Certa vez estava a assistir uma missa na Basílica de Santo Antonino, em Piacenza, quando notou um olhar magnético em sua direção. A jovem era linda e tinha um sorriso estonteante. No final do ofício religioso no longo corredor central viu-a a andar bem lentamente, dando a perceber que esperava vê-lo passar por perto. Aproximou-se dela e trocaram algumas palavras. Viu-a doutras vezes. Já estava quase a ponto de pedir-lhe que se encontrassem mais vezes, que ela fosse a um dos bailes dos fins de semana. Ela já sabia tudo sobre ele. O que fazia.
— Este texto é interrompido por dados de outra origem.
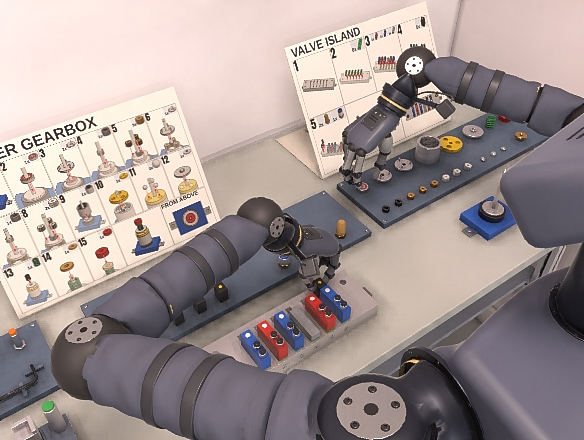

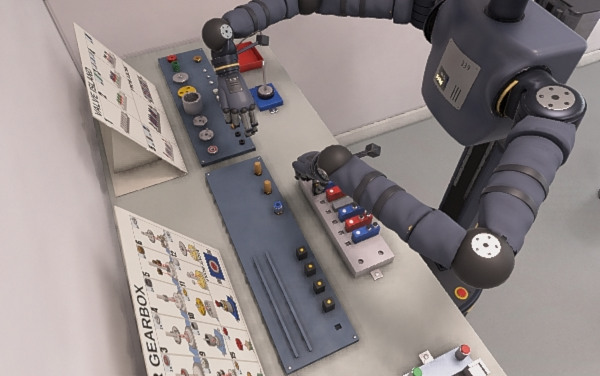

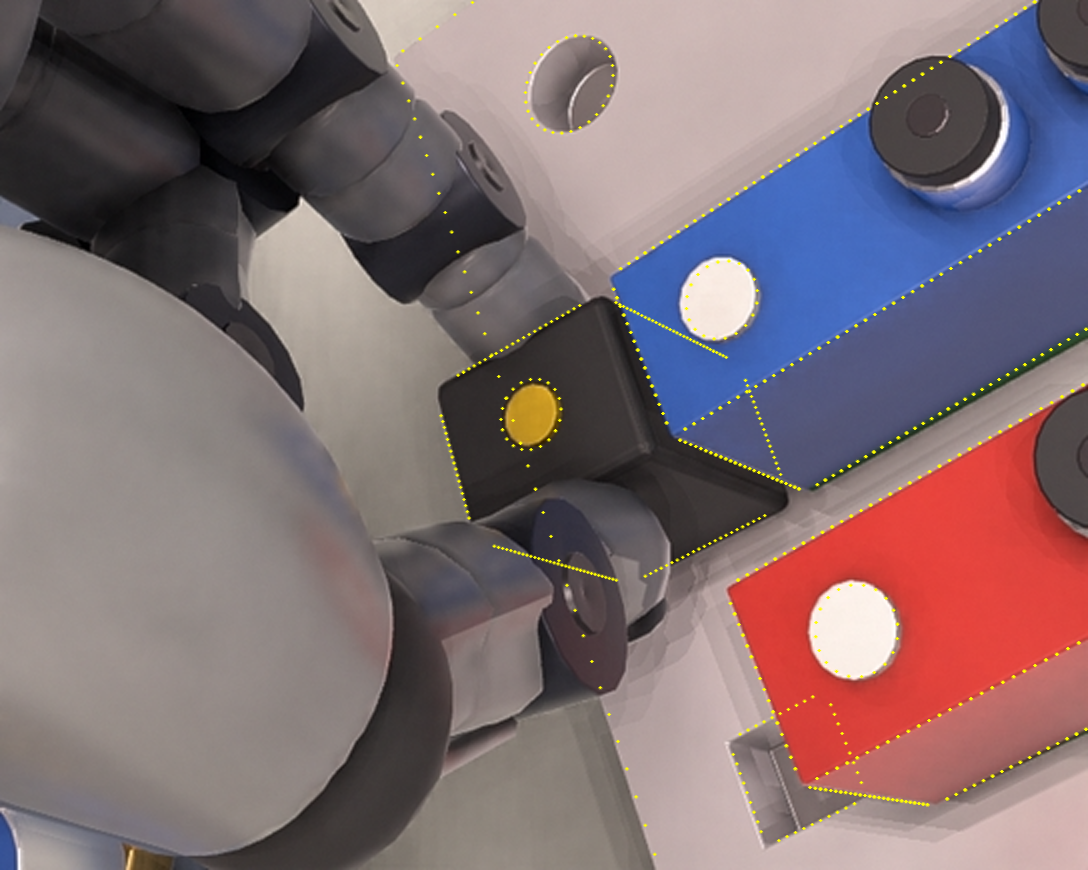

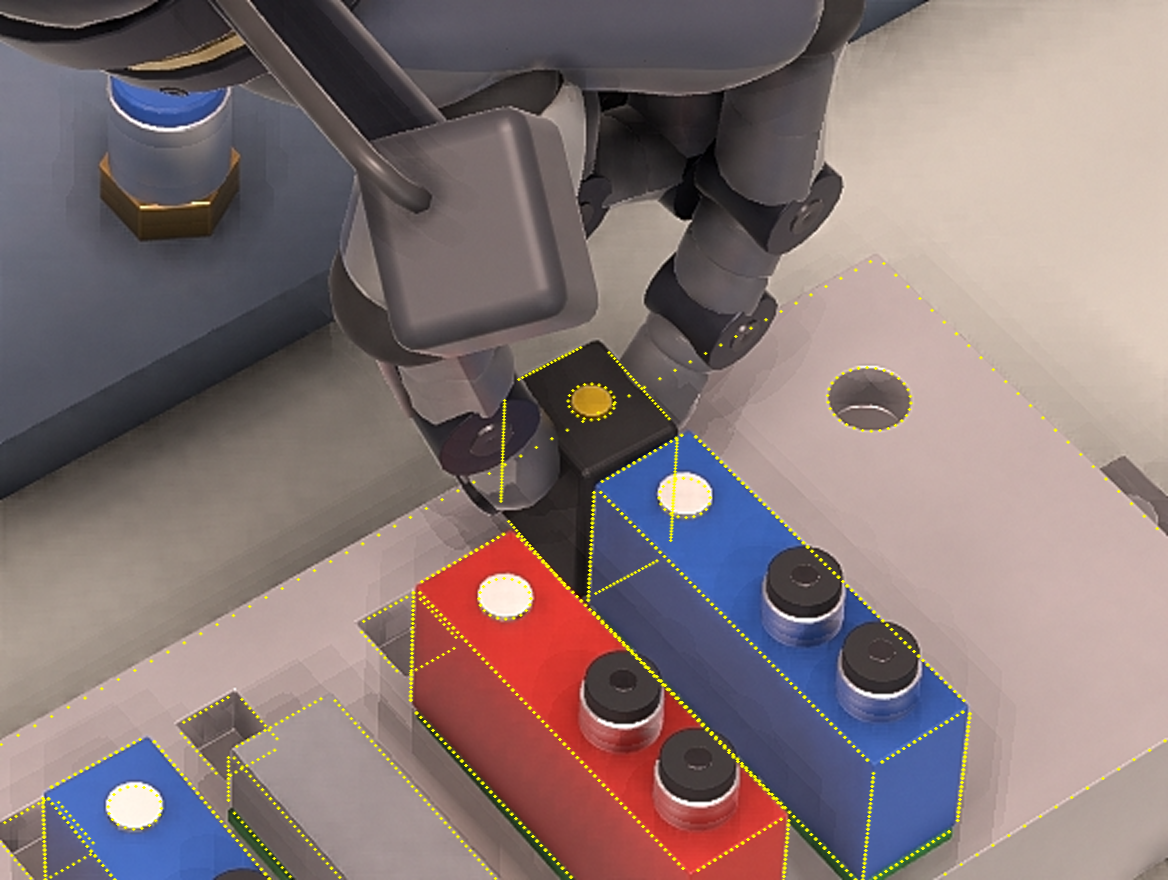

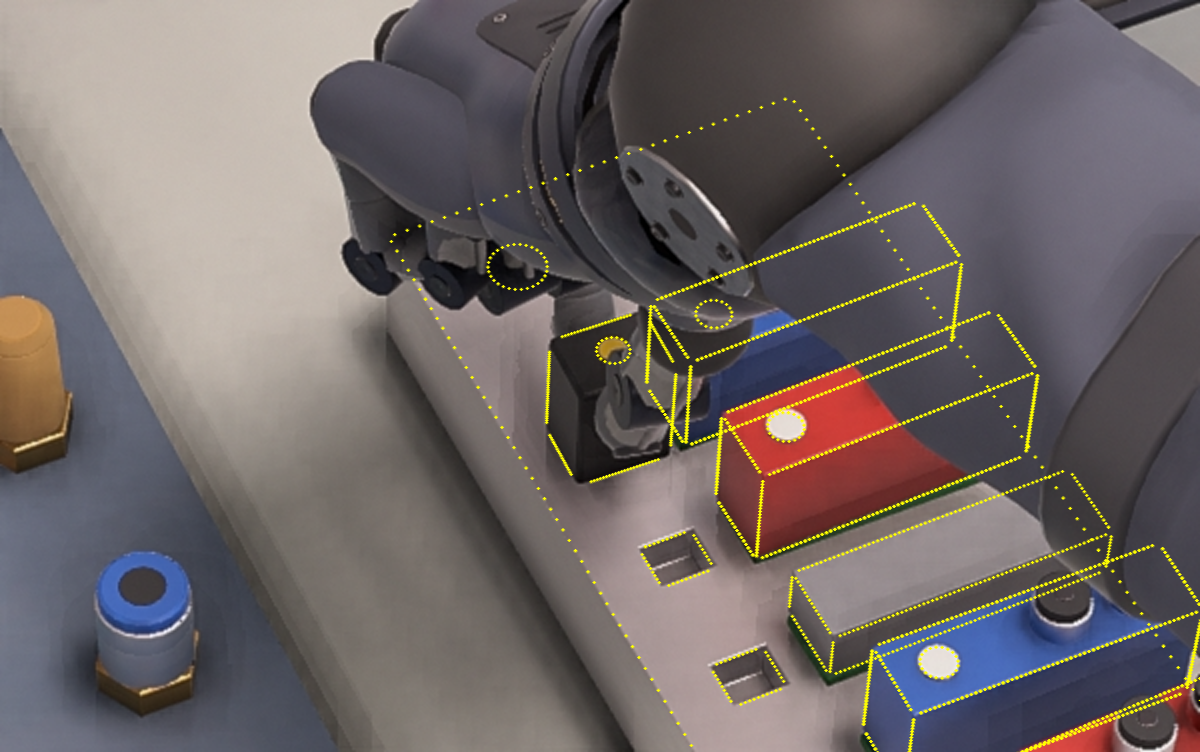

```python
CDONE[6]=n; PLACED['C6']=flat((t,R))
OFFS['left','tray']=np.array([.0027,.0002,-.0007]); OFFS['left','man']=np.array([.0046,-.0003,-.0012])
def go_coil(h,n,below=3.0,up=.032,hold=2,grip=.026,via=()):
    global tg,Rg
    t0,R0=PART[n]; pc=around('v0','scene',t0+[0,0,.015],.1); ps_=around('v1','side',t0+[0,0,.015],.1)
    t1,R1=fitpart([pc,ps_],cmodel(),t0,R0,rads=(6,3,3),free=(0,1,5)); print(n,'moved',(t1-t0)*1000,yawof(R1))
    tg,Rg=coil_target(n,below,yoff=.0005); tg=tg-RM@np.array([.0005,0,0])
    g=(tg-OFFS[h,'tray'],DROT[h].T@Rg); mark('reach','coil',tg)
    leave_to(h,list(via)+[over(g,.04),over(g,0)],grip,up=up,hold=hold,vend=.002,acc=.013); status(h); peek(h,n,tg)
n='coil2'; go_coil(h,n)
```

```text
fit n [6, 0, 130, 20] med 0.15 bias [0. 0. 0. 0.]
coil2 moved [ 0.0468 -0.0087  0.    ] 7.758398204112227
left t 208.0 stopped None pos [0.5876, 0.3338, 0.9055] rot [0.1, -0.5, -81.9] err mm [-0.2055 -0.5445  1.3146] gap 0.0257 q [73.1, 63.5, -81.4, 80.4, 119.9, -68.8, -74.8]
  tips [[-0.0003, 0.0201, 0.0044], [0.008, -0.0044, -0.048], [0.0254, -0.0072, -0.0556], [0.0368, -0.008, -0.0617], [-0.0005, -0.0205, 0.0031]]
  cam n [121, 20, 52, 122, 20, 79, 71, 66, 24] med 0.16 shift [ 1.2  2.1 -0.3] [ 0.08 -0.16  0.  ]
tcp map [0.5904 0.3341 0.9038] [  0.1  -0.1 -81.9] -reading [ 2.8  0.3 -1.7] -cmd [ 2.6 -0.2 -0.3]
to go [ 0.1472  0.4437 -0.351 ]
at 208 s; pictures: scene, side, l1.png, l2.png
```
Onde estudara. Quando mencionou seu nome e onde morava, o mundo de Pietro desmoronou. Era neta do Marquês Antonello de Gotardi. Pietro tentou desvencilhar-se aos poucos. Sabia dos percalços todos pelos quais passara seu pai ao se apaixonar pela filha do Conde Fontana. Não queria que a moça também fosse execrada pelos seus ao unir-se a um rapaz que não pertencesse à nobreza italiana. Haviam conversado uma única vez. Ela, meio sem jeito, recusara o convite para o baile. Sabia que não poderia frequentar locais populares.